Between the inaccuracy of our verbal reports and the superiority of mindless machines, it is time to leave behind our comfortable notion of “explanation” as high-level description. Once we accept that unconscious processes dominate much of our familiar life, there are great advantages to speaking in the language of algorithms.
“Black” and Glass Boxes
Unlike a person, an AI algorithm cannot lie or misinterpret its subjective experience; if we ask the right question, we will learn the truth about how it reached a decision. Rather than a forced translation, these mathematical descriptions are where to look when a self-driving car misses a stop sign or an AI doctor insists on errant surgery.
Some have argued that these misfires will happen because machine learning algorithms, which recognize patterns in larger data sets than a single human can process, inevitably learn unconscious human biases too. This fear has led to frequent claims that machine-learning-based AIs are “black boxes,” which we cannot trust to make decisions unless they provide simple reasons for us to accept or reject.
Part of this caution in speaking about AI comes from a good moral intuition: We should not let an AI drive unless we know it will make the decisions we want it to make. But these claims are misleading: AIs are only called “black boxes” because they do not emit language-level explanations of their choices. This is the same mistake we make so often with human behavior, thinking that what sounds simplest—an English sentence—bears any relation to the causal processes occurring in the brain or the machine. In fact, in their natural mathematical description, AIs are entirely transparent. We can assess every computation they perform.
So instead of demanding explanations as a traffic cop would, we must frame our questions concretely and quantitatively. How do we want the AIs to behave, and what algorithms can produce that pattern of behavior? For machine-learning algorithms, we must further decide which data to use for training, as biases in the data will produce biases in behavior. Thus, as with biological brains, explaining AI behavior will force us to confront issues of both hardwired “nature” and experiential “nurture.” Fortunately, if we take the same attitude toward AI as we should toward the brain, the truth is waiting for us.
Language in Numbers
Studies of biological and artificial intelligence should therefore shake off the restrictions of language-level explanations. This does not, however, discount high-level human reasoning: it is responsible for our understanding of the world and all the benefits of science, technology, and government.
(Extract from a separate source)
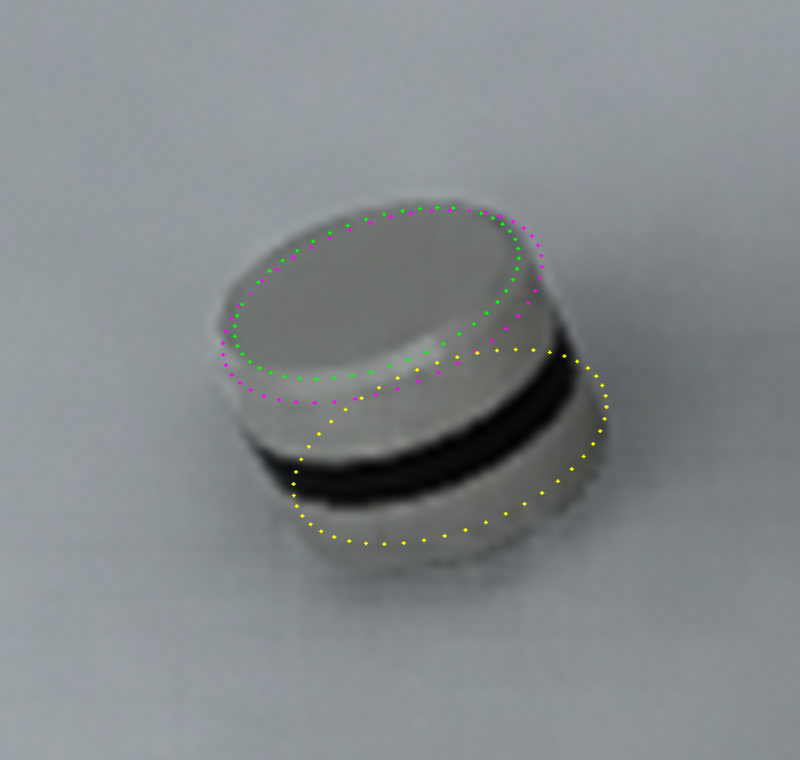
Furthermore, we need to communicate with each other about why certain approaches work and how they can be extended, even if the explanation for what a particular brain region or computation does cannot be converted to a textbook sentence. The sort of understanding within reach is that of pattern recognition, quick decision-making, and other tasks we perform so automatically that algorithms describe them more accurately than words. Explanations of high-level cognition are far more distant.
This is why we must be honest and precise in our language, and not fool ourselves into believing that current AIs even could tell us “how they decided” in English. Such an explanation would be just as misleading as my excuse to the traffic cop.
Free from this tangle of words and misconceptions, we can accept that AIs yield the real explanations for their behavior much more readily than we do: our brain is the true black box. Reflecting our inner machine, unconscious algorithms offer the keys to this darkest chamber.